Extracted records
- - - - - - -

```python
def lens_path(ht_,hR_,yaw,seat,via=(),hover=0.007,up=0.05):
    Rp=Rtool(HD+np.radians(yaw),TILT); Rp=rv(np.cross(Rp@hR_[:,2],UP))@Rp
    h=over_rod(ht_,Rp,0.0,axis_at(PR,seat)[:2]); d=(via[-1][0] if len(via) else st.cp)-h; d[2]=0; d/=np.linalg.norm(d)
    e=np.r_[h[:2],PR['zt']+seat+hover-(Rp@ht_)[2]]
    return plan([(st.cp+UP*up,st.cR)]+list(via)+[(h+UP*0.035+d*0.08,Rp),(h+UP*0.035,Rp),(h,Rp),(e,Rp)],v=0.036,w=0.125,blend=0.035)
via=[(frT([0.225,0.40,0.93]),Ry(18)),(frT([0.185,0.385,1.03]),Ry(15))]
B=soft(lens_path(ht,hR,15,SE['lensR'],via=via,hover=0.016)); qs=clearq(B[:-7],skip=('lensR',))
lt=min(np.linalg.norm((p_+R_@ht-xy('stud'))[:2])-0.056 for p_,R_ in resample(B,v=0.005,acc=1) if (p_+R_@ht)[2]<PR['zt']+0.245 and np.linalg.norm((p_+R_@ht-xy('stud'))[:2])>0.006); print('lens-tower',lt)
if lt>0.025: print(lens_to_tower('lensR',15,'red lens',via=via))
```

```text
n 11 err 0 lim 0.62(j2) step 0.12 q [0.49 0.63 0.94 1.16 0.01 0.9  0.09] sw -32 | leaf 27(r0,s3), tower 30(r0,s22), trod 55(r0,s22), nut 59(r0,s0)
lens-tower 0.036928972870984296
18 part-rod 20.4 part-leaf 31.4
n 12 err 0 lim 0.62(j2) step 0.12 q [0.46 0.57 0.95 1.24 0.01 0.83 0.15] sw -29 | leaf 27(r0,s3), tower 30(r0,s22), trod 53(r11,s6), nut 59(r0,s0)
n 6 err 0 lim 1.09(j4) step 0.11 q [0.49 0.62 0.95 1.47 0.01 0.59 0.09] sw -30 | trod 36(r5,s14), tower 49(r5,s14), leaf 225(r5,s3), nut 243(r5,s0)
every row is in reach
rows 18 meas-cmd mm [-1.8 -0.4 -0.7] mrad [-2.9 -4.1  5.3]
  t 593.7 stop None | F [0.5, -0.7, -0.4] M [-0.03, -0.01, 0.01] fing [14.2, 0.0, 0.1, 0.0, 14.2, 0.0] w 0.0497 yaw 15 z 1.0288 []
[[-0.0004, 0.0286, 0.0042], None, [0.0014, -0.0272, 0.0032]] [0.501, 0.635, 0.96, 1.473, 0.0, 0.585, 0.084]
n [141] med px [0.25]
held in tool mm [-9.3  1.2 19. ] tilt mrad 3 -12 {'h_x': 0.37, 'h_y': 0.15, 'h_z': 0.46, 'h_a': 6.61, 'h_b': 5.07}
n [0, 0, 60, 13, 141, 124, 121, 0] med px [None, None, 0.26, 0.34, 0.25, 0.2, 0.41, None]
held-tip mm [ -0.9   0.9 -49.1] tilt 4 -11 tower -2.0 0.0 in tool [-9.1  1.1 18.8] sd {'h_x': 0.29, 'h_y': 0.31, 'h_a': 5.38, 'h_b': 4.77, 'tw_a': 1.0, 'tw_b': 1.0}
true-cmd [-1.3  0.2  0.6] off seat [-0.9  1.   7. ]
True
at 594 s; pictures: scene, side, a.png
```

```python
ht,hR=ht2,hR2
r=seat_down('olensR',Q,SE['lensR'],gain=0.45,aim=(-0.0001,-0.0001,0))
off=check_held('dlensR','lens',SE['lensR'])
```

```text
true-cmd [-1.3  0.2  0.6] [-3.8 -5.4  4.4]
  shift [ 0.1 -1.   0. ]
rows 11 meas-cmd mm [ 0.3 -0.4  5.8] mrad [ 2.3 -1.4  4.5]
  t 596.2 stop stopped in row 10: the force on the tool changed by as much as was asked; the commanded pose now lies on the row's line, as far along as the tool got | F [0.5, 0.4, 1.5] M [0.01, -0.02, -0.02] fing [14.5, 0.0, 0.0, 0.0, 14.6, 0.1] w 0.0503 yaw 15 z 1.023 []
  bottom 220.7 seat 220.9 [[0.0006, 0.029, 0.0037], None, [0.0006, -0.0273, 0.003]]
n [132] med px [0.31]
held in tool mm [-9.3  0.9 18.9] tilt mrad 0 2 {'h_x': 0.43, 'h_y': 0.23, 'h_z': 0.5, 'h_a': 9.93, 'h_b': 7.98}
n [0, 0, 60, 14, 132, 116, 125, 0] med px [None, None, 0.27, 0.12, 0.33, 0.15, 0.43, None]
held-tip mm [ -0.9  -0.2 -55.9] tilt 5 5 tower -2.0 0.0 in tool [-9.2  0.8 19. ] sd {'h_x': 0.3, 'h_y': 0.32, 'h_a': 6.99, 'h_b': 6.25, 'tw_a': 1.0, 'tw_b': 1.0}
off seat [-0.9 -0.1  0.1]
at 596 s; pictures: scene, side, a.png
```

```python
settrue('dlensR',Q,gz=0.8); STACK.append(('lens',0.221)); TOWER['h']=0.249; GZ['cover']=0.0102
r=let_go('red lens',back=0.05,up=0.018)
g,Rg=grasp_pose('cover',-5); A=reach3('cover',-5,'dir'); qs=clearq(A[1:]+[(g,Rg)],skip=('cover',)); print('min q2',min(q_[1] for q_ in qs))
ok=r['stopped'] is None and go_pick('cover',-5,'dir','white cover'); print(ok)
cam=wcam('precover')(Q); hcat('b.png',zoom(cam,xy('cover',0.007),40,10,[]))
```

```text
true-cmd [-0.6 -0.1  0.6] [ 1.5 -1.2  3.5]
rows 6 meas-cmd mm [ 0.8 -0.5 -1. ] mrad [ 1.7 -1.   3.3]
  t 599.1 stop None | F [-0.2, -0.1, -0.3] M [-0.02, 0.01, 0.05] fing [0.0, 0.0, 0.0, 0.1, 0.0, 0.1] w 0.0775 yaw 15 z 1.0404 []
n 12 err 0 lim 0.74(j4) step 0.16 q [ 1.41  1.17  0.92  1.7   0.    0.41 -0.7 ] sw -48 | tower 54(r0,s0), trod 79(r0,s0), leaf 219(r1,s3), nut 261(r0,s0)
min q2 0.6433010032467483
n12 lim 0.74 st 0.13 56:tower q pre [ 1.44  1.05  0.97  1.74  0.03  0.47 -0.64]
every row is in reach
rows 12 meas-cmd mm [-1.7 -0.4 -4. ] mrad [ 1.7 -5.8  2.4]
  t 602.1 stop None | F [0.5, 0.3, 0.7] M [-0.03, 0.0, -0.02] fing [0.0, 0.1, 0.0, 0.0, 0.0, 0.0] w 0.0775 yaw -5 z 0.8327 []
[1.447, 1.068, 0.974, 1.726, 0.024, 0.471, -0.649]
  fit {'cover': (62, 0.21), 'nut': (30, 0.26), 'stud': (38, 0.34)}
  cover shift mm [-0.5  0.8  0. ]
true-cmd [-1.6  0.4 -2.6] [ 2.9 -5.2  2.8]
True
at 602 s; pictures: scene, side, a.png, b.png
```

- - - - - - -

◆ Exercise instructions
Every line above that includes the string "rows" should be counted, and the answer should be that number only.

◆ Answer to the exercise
4